Reporter: Ridwan Nanda Mulyana | Editor: Handoyo .
Selama kurun waktu 2006-2016 itu, nilai ekspor batubara Indonesia tercatat sebesar US$ 184,853 miliar, sementara berdasarkan negara pembeli, total nilai impor batubara asal Indonesia sebesar US$ 226,525 miliar atau selisih US$ 41,671 miliar.
Berkaca dari ketidak sinkronan data dari kajian yang dirilis ICW pada 20 November 2017 itu, selama periode 2006-2016, diindikasikan nilai transaksi ekspor batubara yang kurang dilaporkan atau dilaporkan secara tidak wajar mencapai sebesar US$ 27,062 miliar.
Adapun, data-data tersebut merupakan hasil perbandingan dengan negara-negara tujuan ekspor batubara Indonesia, terutama yang terbesar seperti China, India, Jepang, dan Korea Selatan.
“Kita juga sudah riset (produk minerba lainnya) seperti timah dan nikel, sama saja ada perbedaan data. Jadi melihat potret besarnya, tidak hanya batubara, tapi dalam pengawsan ekspor produk mentah maupun olahan dari pertambangan Indonesia itu bermasalah,” jelas Firdaus saat dihubungi Kontan.co.id, Minggu (4/11).
Verifikasi dan Sinkronisasi Data Minerba
Sementara itu, Wakil Menteri ESDM Arcandra Tahar berujar, kehadiran aplikasi MOMS ini juga bertujuan untuk menutup celah kecurangan data ekspor tersebut. Arcandra mengklaim, melalui MOMS, pihaknya bisa mengetahui kemana perusahaan melakukan ekspor, dijual ke negara mana, kepada siapa, berapa volumenya, kapan waktu penjualannya, hingga menggunakan kapal apa. “Benar (memperbaiki data ekspor) itu yang ingin kita lihat” kata Arcandra.

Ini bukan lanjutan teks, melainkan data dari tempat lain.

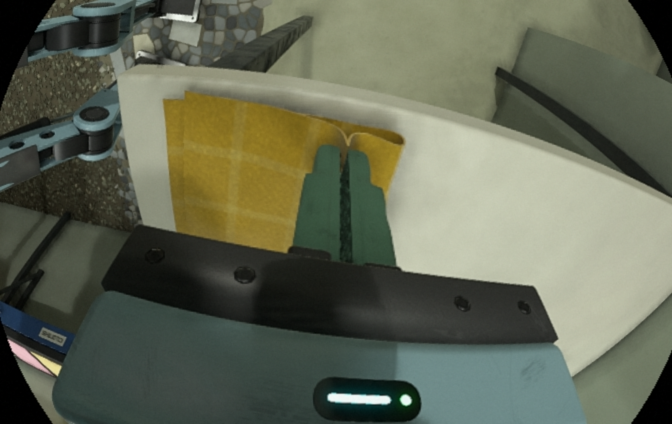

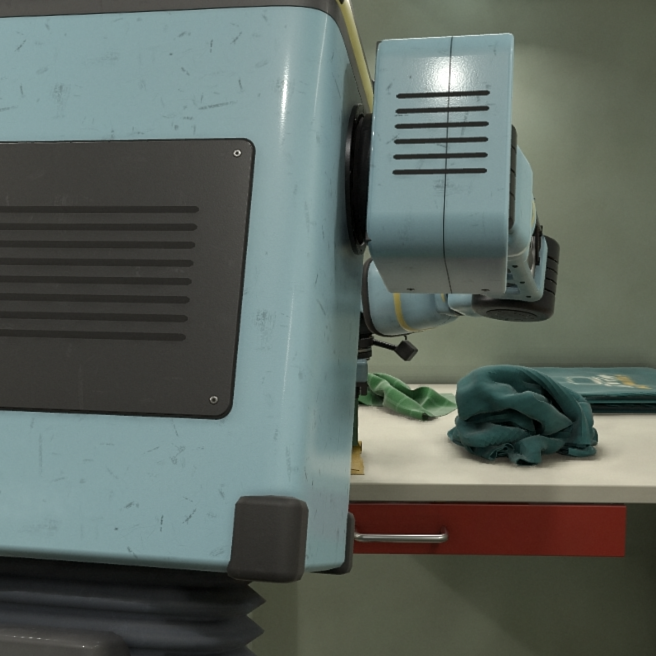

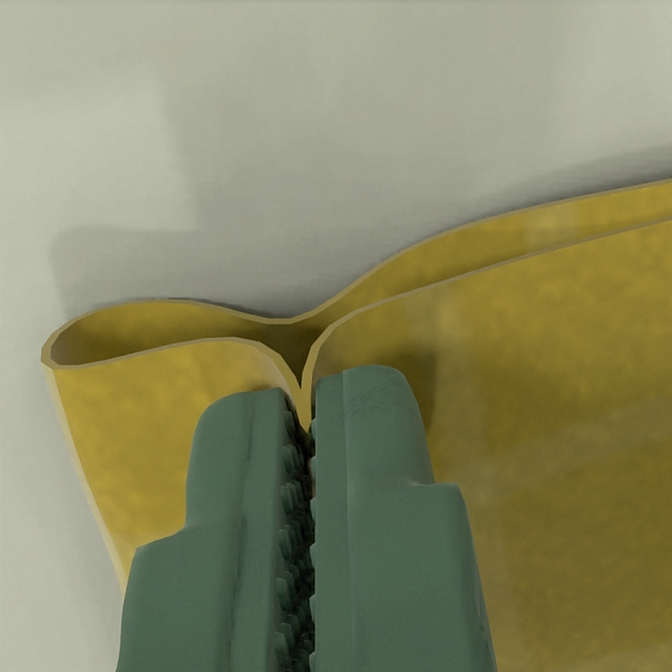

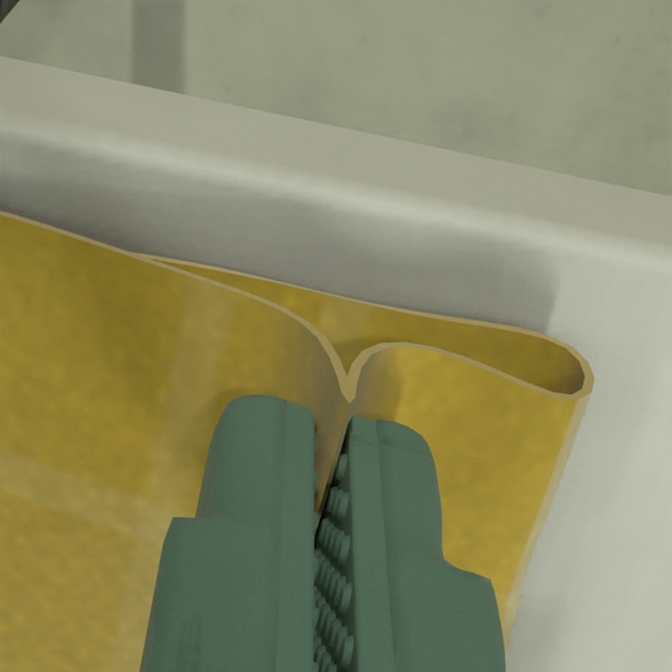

Ia pun menyebut, untuk memastikan kebenaran data yang disampaikan perusahaan, Kementerian ESDM tetap akan melakukan pengecekan ulang. “Namun tetap kita lakukan pengawasan apakah input itu benar atau tidak, akan kita crosscheck,” imbuhnya.
Kendati demikian, Firdaus menilai, celah potensi kerugian negara akibat ketidak sesuaian data di sektor minerba masih terbuka jika saja tidak ada sinkronisasi antar kementerian atau lembaga terkait, serta perbandingan data dengan negara penerima.